My name is Jonene Ficklin, and I'm a full-time wife, mom, writer, and professional artist. I've been drawing since I was old enough to hold a pencil. I use colored pencils, oil paints, and watercolors. I love what I do!

Thursday, September 1, 2011

How to Cure a Moocher

Life is interesting when you have a child. And when you have more than one or two children, life tends to get more interesting. And when most of them are teenagers, let's just say, things are seldom boring at my house.

For instance, I have a child who loves food. I mean really loves food. Because of that, this child is an excellent cook. This child is also in excellent form and doesn't look like a person who loves food (which stinks, because I'm in my forties and mother nature is against my waistline right now.)

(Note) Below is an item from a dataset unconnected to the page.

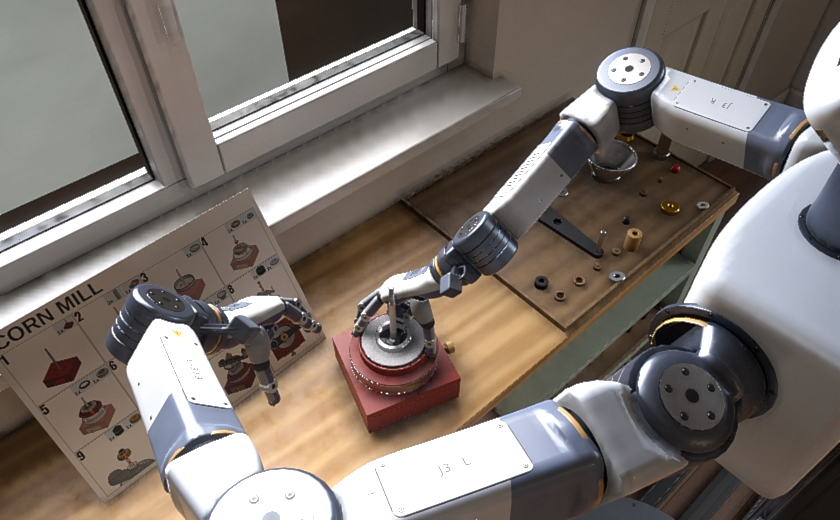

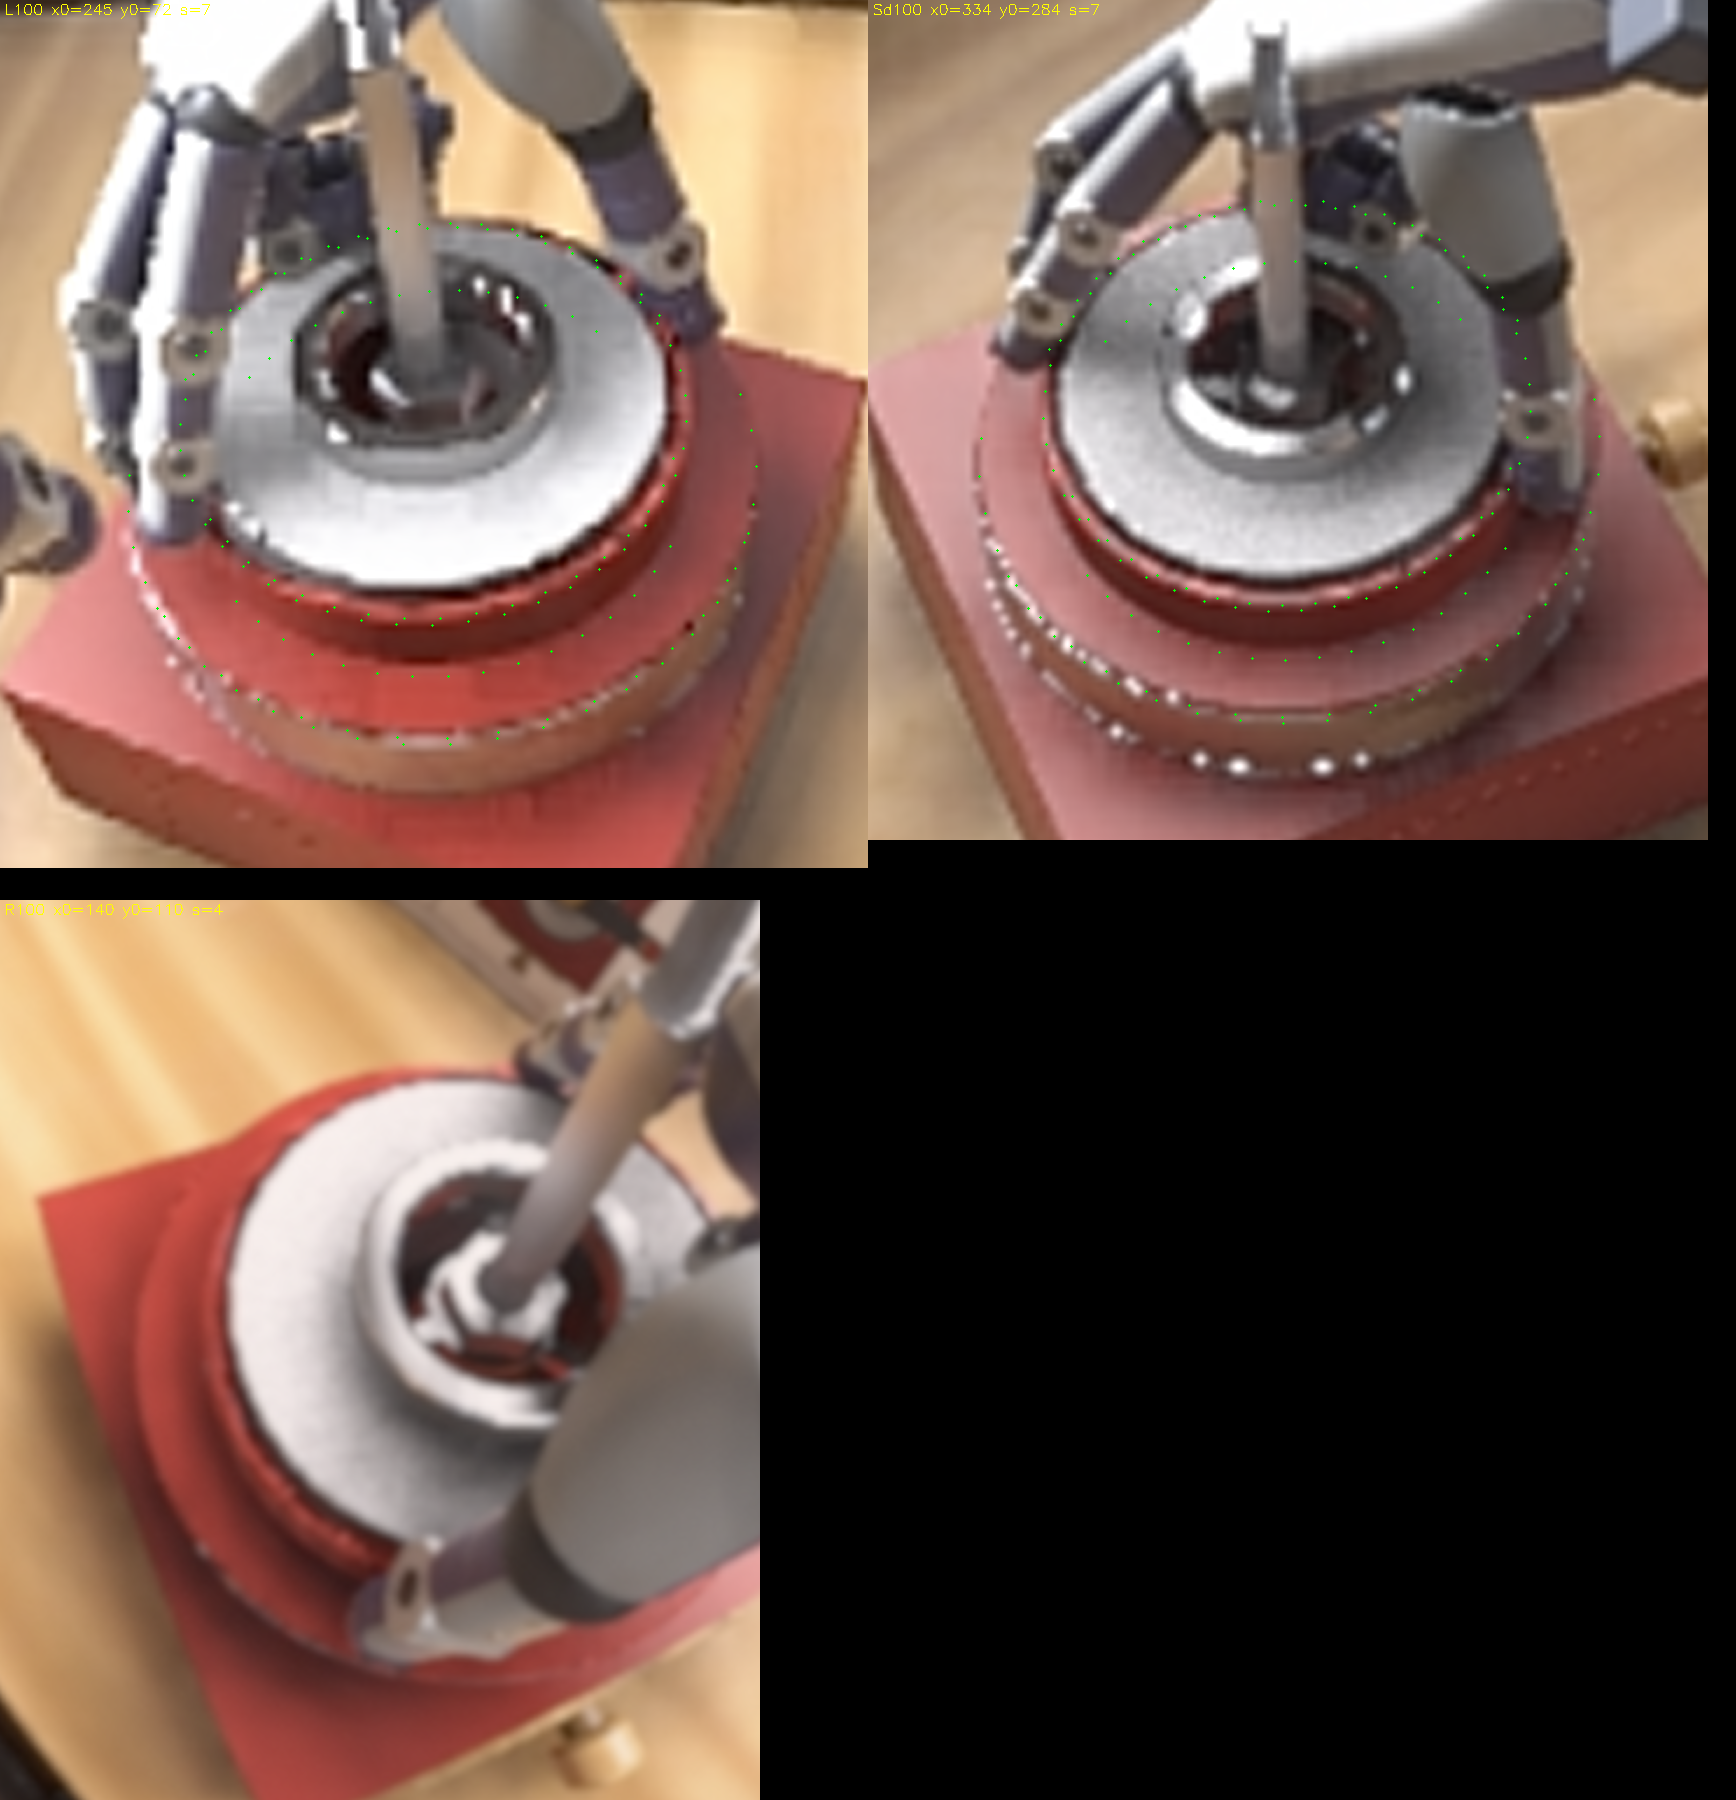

Anyhow, this child (who, for the sake of your sanity, and this child's anonymity, I shall call April) also likes to mooch food. No yummy item is safe. If a wrapped deli sandwich is left in the fridge, the owner will find it minus a bite or two. And when confronted, April gives the best apologetic grin, followed by an equally flowery apology, followed by a promise of gummy bears the next time she has any - and life goes on . . . until something else is mooched.

Every person also knows this, and has taken measures to prevent it. Little signs sometimes pop up on items. And after repeat offences, the signs sometimes read something like this: April, touch this and you die.

Sometimes it even works.

Now for the sake of fairness, I have to admit that others in the family mooch too, but 99 times out of 10 (yes, that math is accurate), the culprit is April.

So, another child of mine, whom I'll call Bert, (sorry Bert, but names aren't my thing today), came home with one of those gigantic fast food drinks that puts a 2 liter bottle to shame.

Well, Bert drank until soda oozed from his ears, and then moaned that he couldn't drink anymore.

Practical mom that I am, I advised him to stop.

"But if I do, April will get it."

To which I informed him that if he was making himself uncomfortable, that might not be a bad alternative.

And so my son went merrily off to the fridge, marking the cup at the soda line to know for sure if a moocher had struck.

Some time later, April came home. And some time later than that I heard April shriek, and then spitting sounds. And then I heard Bert laughing like crazy.

Not knowing if I should show up or not, but wondering what in the Sam-hill was going on, I made my way to the kitchen. April was at the sink, madly spitting. Bert was bent over, holding his middle and laughing so hard I thought he'd throw up.

And there sat the soda, the current liquid a good 3/4 inch below the line Bert had marked.

"Salt," April sputtered, gulping down a glass of fresh water, then coming up for air. "He put salt in that soda."

Still laughing, Bert grabbed the soda cup and offered her more. If I hadn't of been there, I'm sure Bert wouldn't still be grinning.

Needless to say, April made her retreat, Bert put the soda back in the fridge (watch out you other moochers), and I think all future drinks of his are safe.

And just to be sure, I'm not putting any drinks of mine in the fridge for a while.